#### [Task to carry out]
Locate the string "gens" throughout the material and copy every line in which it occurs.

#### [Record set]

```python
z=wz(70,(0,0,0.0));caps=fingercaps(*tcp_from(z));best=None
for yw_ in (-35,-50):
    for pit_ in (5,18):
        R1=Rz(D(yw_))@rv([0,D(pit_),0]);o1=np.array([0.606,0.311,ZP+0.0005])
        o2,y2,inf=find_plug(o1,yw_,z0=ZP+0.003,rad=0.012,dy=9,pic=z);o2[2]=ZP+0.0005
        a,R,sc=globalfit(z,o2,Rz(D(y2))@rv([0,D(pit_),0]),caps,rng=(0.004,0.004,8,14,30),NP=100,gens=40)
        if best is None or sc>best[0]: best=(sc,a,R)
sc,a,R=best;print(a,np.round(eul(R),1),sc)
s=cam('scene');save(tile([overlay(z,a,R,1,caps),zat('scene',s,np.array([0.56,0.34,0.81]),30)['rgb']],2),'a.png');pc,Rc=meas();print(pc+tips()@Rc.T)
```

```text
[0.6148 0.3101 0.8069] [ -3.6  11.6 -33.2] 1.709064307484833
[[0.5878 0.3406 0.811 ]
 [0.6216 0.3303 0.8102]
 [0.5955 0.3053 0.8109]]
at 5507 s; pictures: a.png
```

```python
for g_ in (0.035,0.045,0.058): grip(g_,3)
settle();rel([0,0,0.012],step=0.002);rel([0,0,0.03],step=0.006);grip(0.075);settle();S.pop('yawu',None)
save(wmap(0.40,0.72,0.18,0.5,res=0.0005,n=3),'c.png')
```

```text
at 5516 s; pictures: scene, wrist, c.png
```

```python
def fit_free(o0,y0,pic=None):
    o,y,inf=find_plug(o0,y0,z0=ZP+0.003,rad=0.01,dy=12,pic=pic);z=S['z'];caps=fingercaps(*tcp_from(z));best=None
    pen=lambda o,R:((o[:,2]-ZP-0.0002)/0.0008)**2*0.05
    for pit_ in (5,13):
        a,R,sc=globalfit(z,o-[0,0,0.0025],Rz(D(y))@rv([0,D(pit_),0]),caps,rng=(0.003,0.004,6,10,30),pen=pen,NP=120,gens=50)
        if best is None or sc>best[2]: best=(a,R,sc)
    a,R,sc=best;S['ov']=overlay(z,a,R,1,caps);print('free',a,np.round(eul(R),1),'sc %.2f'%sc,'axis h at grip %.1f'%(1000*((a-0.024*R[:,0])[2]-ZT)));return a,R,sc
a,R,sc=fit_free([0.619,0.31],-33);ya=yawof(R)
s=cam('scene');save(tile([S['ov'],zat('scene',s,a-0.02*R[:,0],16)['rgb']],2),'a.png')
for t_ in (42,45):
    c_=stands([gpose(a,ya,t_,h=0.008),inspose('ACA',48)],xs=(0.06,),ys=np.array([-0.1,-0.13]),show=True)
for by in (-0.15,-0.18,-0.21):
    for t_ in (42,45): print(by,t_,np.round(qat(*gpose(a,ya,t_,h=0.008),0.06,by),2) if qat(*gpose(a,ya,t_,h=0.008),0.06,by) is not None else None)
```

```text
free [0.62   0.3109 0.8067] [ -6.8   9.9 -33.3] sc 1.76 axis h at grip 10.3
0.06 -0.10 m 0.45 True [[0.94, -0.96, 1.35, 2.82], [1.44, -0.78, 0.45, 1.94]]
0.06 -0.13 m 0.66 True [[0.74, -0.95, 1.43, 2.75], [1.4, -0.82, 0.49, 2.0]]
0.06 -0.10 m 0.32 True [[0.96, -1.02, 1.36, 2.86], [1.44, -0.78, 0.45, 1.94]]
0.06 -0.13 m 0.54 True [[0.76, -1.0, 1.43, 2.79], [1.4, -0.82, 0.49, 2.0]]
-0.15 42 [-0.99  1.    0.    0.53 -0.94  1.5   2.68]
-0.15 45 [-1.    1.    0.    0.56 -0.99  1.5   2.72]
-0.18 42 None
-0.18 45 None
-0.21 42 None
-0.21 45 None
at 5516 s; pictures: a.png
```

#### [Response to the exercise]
        a,R,sc=globalfit(z,o2,Rz(D(y2))@rv([0,D(pit_),0]),caps,rng=(0.004,0.004,8,14,30),NP=100,gens=40)
        a,R,sc=globalfit(z,o-[0,0,0.0025],Rz(D(y))@rv([0,D(pit_),0]),caps,rng=(0.003,0.004,6,10,30),pen=pen,NP=120,gens=50)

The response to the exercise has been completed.